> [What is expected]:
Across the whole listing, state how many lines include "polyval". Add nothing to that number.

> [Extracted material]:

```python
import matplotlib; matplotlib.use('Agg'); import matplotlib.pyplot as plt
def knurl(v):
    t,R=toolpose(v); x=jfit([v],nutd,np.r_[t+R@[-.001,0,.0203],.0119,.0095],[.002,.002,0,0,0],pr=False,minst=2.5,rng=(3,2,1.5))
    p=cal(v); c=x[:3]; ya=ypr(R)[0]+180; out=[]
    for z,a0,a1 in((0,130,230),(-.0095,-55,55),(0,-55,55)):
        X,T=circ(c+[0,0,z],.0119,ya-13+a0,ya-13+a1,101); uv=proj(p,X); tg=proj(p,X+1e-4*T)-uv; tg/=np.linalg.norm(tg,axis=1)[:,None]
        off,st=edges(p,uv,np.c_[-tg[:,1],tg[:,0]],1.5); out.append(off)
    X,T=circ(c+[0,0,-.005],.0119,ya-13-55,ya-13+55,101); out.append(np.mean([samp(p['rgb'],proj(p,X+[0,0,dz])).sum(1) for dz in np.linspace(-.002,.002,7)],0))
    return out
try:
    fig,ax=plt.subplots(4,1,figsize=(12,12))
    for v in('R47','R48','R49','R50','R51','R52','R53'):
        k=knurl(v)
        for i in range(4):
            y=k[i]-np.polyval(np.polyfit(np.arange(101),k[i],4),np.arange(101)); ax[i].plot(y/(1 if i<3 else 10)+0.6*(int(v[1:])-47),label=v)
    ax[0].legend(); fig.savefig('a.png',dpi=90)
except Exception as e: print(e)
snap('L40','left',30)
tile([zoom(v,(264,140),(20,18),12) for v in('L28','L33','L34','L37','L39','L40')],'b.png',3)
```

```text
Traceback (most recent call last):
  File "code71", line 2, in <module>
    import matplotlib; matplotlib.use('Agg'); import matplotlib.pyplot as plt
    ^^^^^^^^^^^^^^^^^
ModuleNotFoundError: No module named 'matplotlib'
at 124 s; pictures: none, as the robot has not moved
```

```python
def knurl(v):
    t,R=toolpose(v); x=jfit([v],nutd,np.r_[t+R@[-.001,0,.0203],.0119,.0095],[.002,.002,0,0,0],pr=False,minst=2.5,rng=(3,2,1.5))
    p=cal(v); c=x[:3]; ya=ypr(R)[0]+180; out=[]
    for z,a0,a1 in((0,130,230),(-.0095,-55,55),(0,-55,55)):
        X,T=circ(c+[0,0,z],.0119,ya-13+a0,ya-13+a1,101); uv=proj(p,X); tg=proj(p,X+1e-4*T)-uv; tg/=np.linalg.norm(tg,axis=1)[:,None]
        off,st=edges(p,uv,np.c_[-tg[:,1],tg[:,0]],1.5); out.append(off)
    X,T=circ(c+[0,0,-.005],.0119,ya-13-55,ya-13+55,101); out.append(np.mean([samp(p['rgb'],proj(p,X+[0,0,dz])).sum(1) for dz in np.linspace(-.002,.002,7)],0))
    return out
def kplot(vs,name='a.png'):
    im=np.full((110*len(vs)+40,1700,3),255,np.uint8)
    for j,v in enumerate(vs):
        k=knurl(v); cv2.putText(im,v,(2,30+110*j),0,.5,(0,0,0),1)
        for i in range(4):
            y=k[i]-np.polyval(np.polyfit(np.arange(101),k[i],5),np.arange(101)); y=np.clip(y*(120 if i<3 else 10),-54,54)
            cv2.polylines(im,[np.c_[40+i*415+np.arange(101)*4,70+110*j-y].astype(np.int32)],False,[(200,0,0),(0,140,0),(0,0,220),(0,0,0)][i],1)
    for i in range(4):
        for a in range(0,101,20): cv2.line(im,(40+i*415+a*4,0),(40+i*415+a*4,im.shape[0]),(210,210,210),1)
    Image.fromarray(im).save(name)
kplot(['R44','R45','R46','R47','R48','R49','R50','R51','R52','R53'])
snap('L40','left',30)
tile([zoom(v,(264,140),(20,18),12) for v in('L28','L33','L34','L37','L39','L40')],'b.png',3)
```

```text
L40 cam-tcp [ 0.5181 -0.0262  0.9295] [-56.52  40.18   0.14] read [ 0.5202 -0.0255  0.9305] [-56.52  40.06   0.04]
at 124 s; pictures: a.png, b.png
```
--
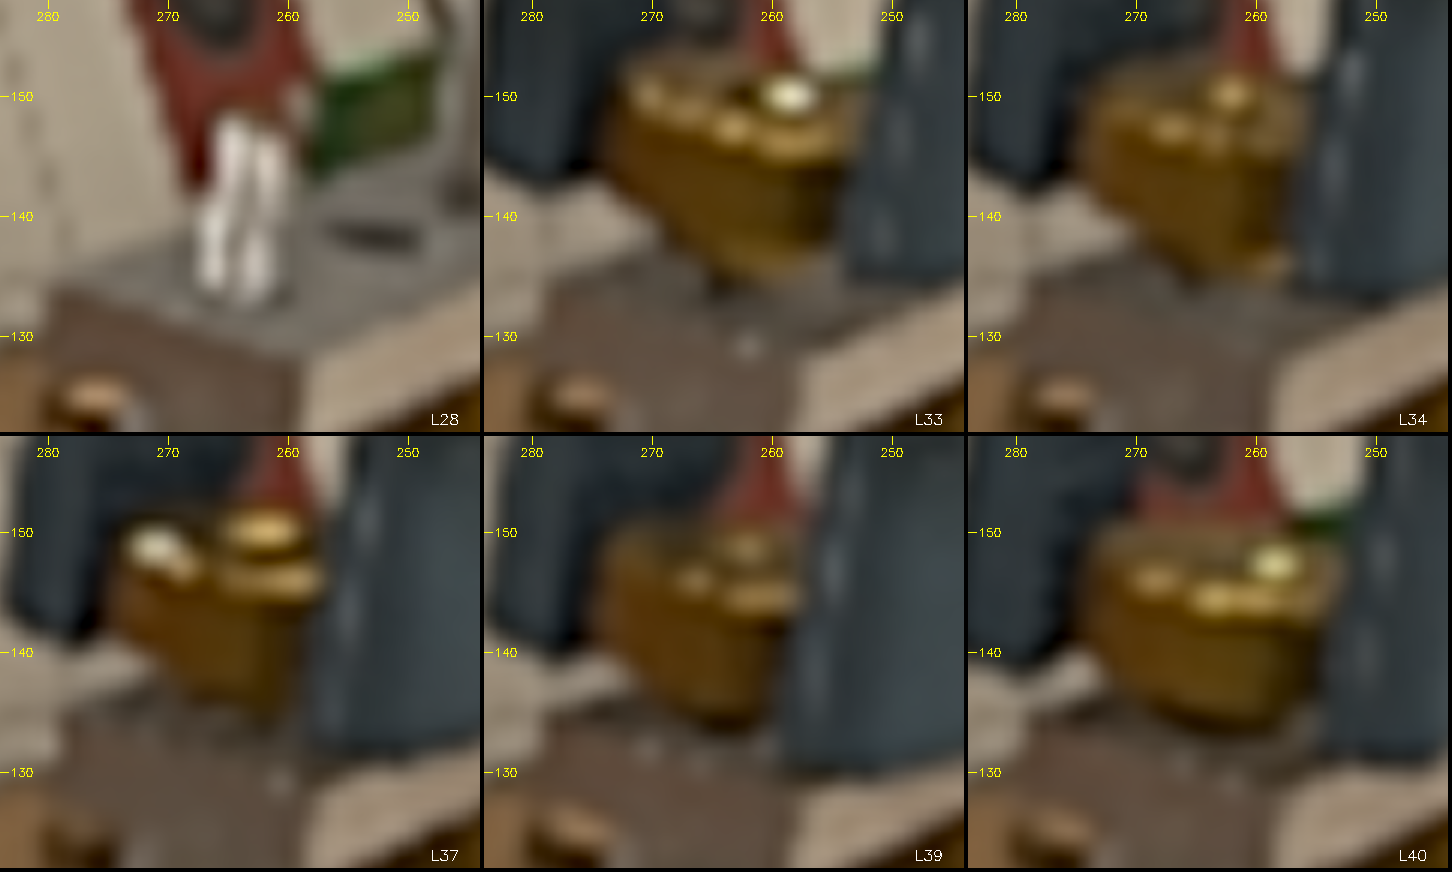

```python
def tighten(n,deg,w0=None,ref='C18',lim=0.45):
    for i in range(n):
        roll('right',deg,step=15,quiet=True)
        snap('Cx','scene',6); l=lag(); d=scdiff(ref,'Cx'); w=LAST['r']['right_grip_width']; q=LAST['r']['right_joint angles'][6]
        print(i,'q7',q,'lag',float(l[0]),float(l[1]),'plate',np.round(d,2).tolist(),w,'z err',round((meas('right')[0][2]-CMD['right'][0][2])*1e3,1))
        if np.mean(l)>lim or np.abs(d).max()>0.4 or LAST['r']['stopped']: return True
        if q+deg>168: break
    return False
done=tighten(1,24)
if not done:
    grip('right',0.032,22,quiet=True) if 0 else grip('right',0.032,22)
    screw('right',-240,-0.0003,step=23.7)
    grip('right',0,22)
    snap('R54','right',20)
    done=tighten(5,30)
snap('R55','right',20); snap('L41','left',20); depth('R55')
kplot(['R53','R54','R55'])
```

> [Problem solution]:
2